Pero no es tan fácil, por supuesto. Creer que el problema se resuelve imaginando una ley reguladora es un error. Haría bien Perú Libre y la izquierda en revisar las experiencias de los países del “socialismo del siglo XXI”. No desde la demonización de la derecha cínica, sino desde la mirada fría a los resultados. De Venezuela ni podemos hablar: allí la guerra fue frontal y perdieron todos. Ecuador y Bolivia lanzaron leyes de comunicaciones atacando justamente las campañas desinformativas abusivas, que dañaban honras. Pero tanto Correa como Morales llegaron a un punto en que tuvieron que retroceder: el sucesor de Correa —Lenín Moreno— ya hablaba de revertir algunas medidas como candidato —esto antes de su traición—, y Evo Morales revisó partes de la ley (coincidentemente, ya se había “amistado” con empresarios de televisión). Y aunque solo ha habido un puñado de intentos, emerge una verdad incómoda: ninguna reforma estatista latinoamericana ha derivado en un modelo mediático mejor que el que existe con la libertad de empresa. Ecuador estableció un sistema de multas digno de una Sunat censora, con obligación de porcentajes a contenidos “multiculturales”. Lo que generó fue la ocasión para multar, con la calculadora en mano, a medios incómodos.

Digo, el problema que se plantea es uno de los más difíciles de nuestro tiempo: garantizar el derecho a la información veraz y su circulación sin atentar contra la libertad de empresa informativa. Porque suena linda la regulación cuando vemos Willax y su libertinaje, pero el Estado que administrará Castillo puede también ser el Estado gobernado por un Alan García.

¿Qué hacer? El asunto es complejo, pero diría que, para comenzar, hay que pensar más en ampliar y menos en restringir. Que el Estado invierta en más señales. Que lo hagan sin mezquindad, con solidaridad real y con los mejores profesionales, y sabiendo que no obtendrán réditos políticos. Que esas señales no sean una forma de contrarrestar la prensa adversa —que la va a haber—, sino una vía de ofrecer más mundos, más aprendizajes, más caminos.

La televisión sigue siendo muy poderosa, al punto de que lo que no pasa por ella es, todavía, como si no existiera. Tal vez esta sea la oportunidad de que un gobierno use toda la tecnología para crear nuevos canales, con autonomía cultural y científica en las decisiones. Llenarnos de propuestas como Ipe (canal especializado de TV Perú), de señales que den la oportunidad de que los peruanos que no tienen nada amplíen su universo, de modos en que la educación tardará años en lograr.

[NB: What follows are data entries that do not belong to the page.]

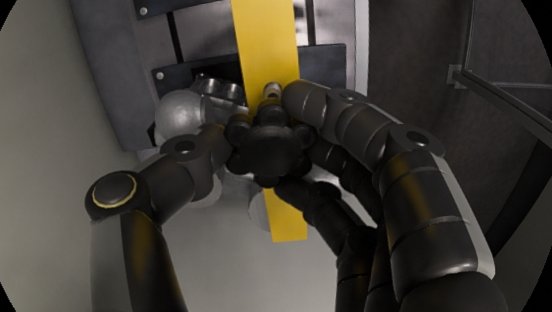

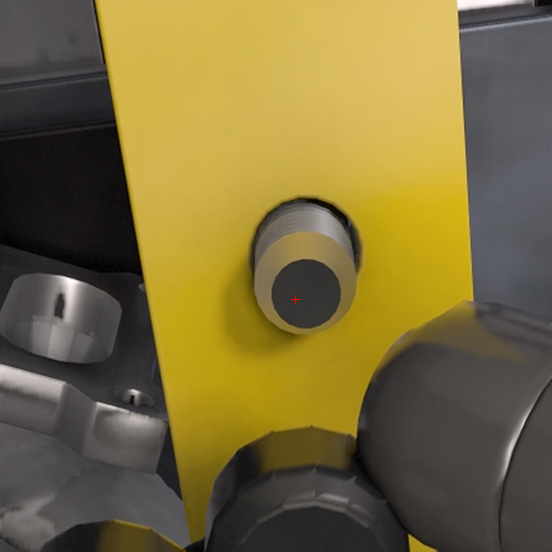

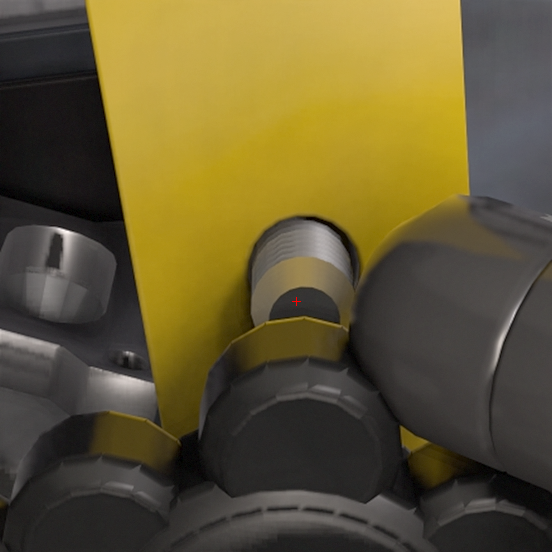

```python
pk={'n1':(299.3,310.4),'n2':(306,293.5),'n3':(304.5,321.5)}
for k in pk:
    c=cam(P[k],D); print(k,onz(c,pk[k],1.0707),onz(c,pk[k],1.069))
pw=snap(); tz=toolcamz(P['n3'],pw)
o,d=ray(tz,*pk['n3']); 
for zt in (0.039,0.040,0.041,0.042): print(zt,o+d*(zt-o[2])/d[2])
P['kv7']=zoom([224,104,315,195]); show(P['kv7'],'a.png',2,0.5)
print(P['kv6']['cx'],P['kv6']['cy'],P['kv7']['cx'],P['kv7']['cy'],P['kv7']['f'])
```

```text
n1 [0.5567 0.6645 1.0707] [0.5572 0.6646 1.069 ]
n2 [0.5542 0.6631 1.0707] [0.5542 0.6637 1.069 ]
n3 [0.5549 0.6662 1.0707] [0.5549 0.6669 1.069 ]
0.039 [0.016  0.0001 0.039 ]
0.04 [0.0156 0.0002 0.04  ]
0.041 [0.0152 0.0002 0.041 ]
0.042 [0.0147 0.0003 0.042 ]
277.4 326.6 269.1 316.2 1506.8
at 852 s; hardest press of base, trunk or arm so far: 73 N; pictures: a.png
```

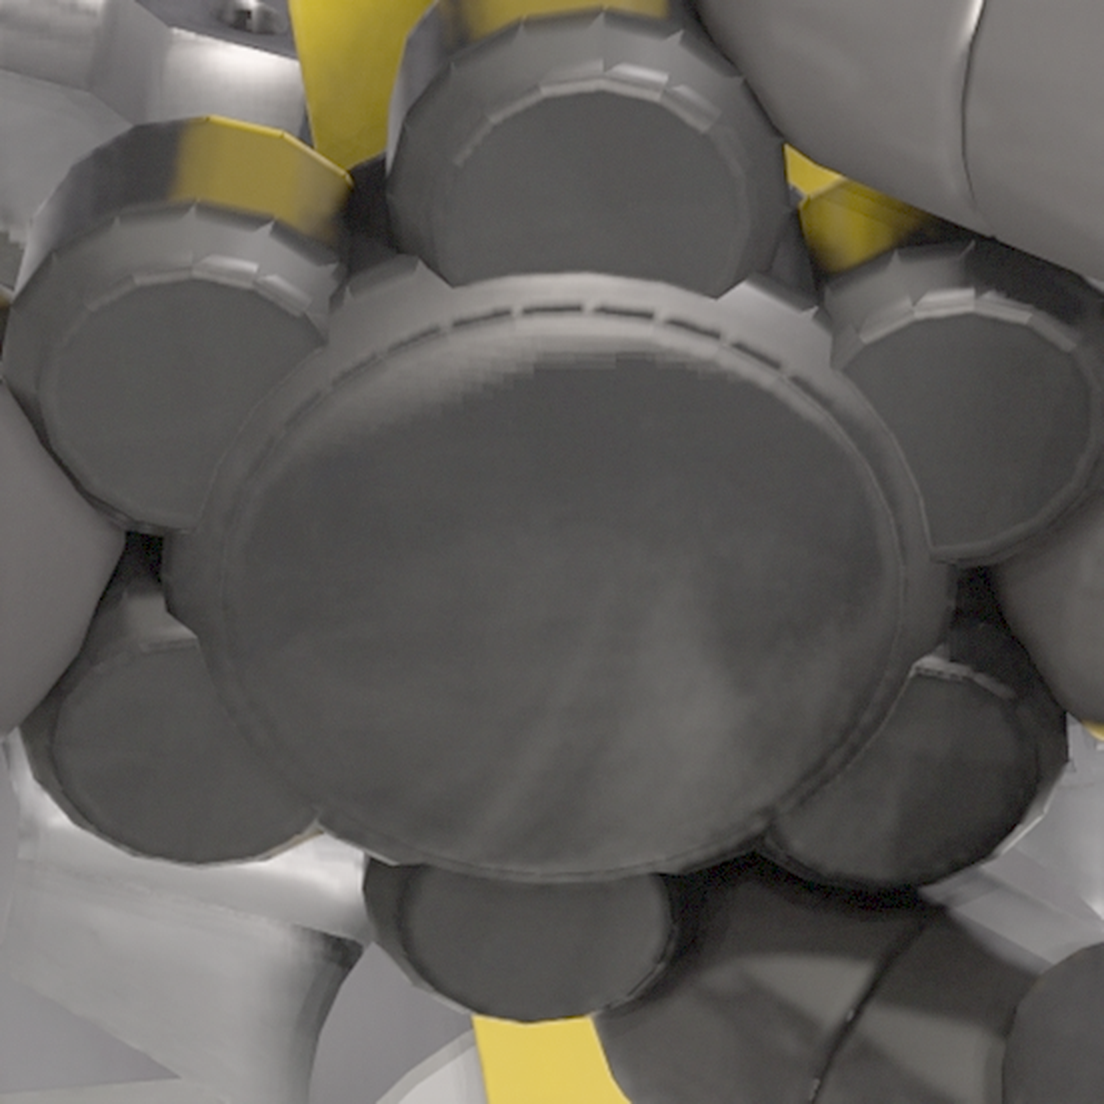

Pechando a los empresarios de medios no para censurar su contenido, sino para detener su probable exigencia de “derechos adquiridos”: y si eso baja los números del negocio de la gran televisión, pues ni modo. El esfuerzo no será rentable a corto plazo, pero sí contribuirá a un objetivo mayor: capitalizar las mentes. Así se ayuda a emancipar a los ciudadanos, se les da mapas y guías, horizontes. Así democratizamos más y confinamos al poder mediático, y a sus nepotismos pintorescos.